"You're wrong!" retorted Mallalieu, masterful and insistent as ever. "You have the power! D'ye think I've been a justice of the peace for twelve years without knowing what law is? You've the power to admit to bail in all charges of felony, at your discretion. So now then!"
The magistrates looked at their clerk, and the clerk smiled.
"Mr. Mallalieu's theory is correct," he said quietly. "But no magistrate is obliged to admit to bail in felonies and misdemeanours, and in practice bail is never allowed in cases where—as in this case—the charge is one of murder. Such procedure is unheard of."
"Make a precedent, then!" sneered Mallalieu. "Here!—you can have twenty thousand pounds security, if you like."
But this offer received no answer, and in five minutes more Mallalieu heard the case adjourned for a week and himself and Cotherstone committed to Norcaster Gaol in the meantime. Without a look at his fellow-prisoner he turned out of the dock and was escorted back to the private room in the Town Hall from which he had been brought.
"Hang 'em for a lot of fools!" he burst out to the superintendent, who had accompanied him. "Do they think I'm going to run away? Likely thing—on a trumped-up charge like this. Here!—how soon shall you be wanting to start for yon place?"
The superintendent, who had cherished considerable respect for Mallalieu in the past, and was much upset and very downcast about this sudden change in the Mayor's fortunes, looked at his prisoner and shook his head.
"There's a couple of cars ordered to be ready in half an hour, Mr. Mallalieu," he answered. "One for you, and one for Mr. Cotherstone."

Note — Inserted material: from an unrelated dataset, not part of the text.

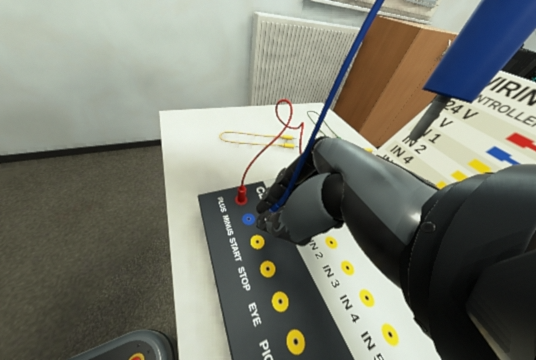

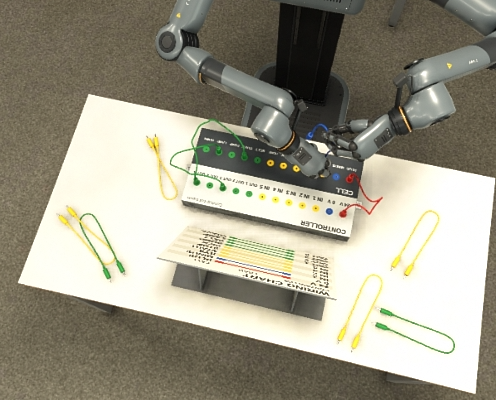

"With armed escorts in both, I suppose!" sneered Mallalieu. "Well, look here—you've time to get me a cup of tea. Slip out and get one o' your men to nip across to the Arms for it—good, strong tea, and a slice or two of bread-and-butter. I can do with it."
He flung half a crown on the table, and the superintendent, suspecting nothing, and willing to oblige a man who had always been friendly and genial towards himself, went out of the room, with no further precautions than the turning of the key in the lock when he had once got outside the door. It never entered his head that the prisoner would try to escape, never crossed his mind that Mallalieu had any chance of escaping. He went away along the corridor to find one of his men who could be dispatched to the Highmarket Arms.